ADC: You started out as a model; what did you learn in front of the camera?

Henry: There aren’t so many bells and whistles and tricks to the whole game. The successful photographers were the ones who just created really good environments and had good ideas. People use a lot of jargon to make it seem a lot more complicated than it really is.

ADC: How did you finally start shooting?

Henry: In 2002, I bought my first medium format camera, and, basically, I was like, “Let’s do it!” I started shooting other models. We’d run around in these crazy locations in Tokyo, and I’d take pictures. That was the start of it all.

ADC: What was the most difficult thing in the beginning?

Henry: In the fashion world, I was still in that box of being a model and not being seen as a photographer or taken seriously as that.

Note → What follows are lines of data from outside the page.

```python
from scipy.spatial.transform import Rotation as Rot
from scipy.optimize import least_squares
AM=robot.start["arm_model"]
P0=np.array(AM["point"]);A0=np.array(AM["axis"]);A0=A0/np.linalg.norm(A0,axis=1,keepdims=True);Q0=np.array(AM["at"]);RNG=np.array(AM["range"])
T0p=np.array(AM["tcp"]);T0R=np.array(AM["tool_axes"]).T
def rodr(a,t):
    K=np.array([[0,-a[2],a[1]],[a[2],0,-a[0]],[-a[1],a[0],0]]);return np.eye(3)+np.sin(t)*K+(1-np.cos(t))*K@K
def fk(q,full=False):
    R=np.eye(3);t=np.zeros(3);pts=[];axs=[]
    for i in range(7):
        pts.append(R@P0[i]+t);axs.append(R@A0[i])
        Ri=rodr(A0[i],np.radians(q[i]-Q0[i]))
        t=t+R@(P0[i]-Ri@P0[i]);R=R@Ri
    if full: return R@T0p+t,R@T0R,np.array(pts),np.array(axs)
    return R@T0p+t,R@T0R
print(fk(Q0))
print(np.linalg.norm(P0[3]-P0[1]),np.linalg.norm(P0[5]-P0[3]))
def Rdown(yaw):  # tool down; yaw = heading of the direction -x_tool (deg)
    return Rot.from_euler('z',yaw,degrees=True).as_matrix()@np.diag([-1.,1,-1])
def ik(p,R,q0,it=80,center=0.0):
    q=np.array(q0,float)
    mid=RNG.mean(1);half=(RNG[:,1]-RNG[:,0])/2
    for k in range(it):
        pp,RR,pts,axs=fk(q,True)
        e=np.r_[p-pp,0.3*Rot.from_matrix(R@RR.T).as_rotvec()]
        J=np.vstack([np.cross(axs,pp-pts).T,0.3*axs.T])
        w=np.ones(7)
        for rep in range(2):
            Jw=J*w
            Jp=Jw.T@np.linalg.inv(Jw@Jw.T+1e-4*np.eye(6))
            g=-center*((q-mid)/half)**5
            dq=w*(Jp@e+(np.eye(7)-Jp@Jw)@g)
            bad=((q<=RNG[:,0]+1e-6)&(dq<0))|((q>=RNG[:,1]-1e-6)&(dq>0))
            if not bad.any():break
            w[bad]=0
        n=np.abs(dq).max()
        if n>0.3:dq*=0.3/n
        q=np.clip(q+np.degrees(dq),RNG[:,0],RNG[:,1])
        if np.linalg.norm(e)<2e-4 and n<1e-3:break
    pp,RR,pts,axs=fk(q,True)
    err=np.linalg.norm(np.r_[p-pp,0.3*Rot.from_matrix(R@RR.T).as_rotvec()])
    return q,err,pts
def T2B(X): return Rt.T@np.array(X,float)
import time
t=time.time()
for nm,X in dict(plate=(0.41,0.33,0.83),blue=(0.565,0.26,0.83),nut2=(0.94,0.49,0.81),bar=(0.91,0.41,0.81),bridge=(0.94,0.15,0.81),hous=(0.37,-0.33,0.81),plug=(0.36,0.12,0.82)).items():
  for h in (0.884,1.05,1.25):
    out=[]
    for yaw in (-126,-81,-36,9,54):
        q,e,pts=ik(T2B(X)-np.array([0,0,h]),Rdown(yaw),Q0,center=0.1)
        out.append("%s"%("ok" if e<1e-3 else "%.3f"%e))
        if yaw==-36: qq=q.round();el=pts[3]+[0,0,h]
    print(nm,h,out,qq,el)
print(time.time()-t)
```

ADC: I saw that you recently completed a 24-hour project, which was streamed on a Time Square billboard. Could you explain this project?

Henry: I worked with a regular collaborator, Sagmeister & Walsh (Jessica Walsh and Stefan Sagmeister). Their whole thing is often making sculptures out of typography, taking it beyond the page or the computer screen. The project was for the Adobe MAX typography. For some crazy reason, we decided that we wanted to execute all concepts within a 24-hour space.

Walsh brought me in as the photographer of choice. This is a cool project to get hired for because I always find that 99% of things you’re hired for, you never want to put in your portfolio—I personally don’t. I love doing this though.

ADC: Speaking of hired jobs, how do you select projects now?

Henry: For the last few years, I’ve been building towards making the project that I want to shoot and the hobbies that I want to be doing, also financially rewarding—ultimately, to get paid to do these things.

There’s a lot of a latitude in doing interesting things with products or for companies, which currently aren’t being done, and that’s where I’m pushing and starting to get hired for. A lot of that’s in the food category.

ADC: We see a food motif in your work and are stunned by the series No Seconds, a body of work in which you recreate last meals in inmates on death row. Why elevate food as subject matter in photography?

Henry: In the past, wherever I moved, I set myself up financially in restaurants. When I got to New York, I bartendered and managed a restaurant in the Lower East Side for three years, before I was actually able to make enough money taking pictures.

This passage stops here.